Figure 8. This drawing has been hanging unsigned on my studio wall for at least a month. Well over half an hour is invested in making this image, but we couldn’t let it go. Over the months and years we’ve been drawing, we have come to partially erase and redraw on purpose. When we redraw over the partially erased area or shape we often redraw out of register with the underlying shape. This adds density to simple shapes and gives the impression of movement or agitation. I don’t remember who did what in this drawing, but at some point we turned it upside down and liked it much better. At our last session we could not recall what we were so uncertain about here. We signed it. There are a drawings we just can’t decide on right away. They look unfamiliar. They take more time to form an opinion about.
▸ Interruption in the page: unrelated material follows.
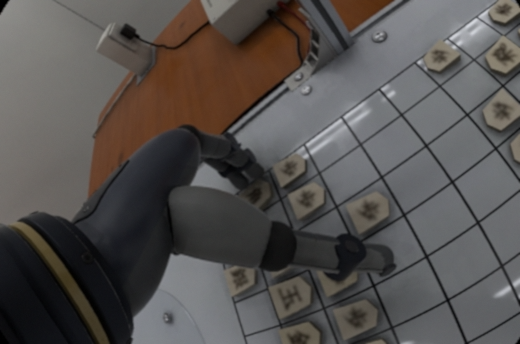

Figure 9. We ended the session on May 28 laughing over this one. Edna started with the shape in the lower left. She was using a morning drawing as an inspiration. I wasn’t paying attention, and I didn’t know this. I copied her shape twice more rather than refer to the morning drawing, which suggested something else. She embellished. I embellished her embellishments. Edna’s polka dots make this funny. Why are polka dots fun?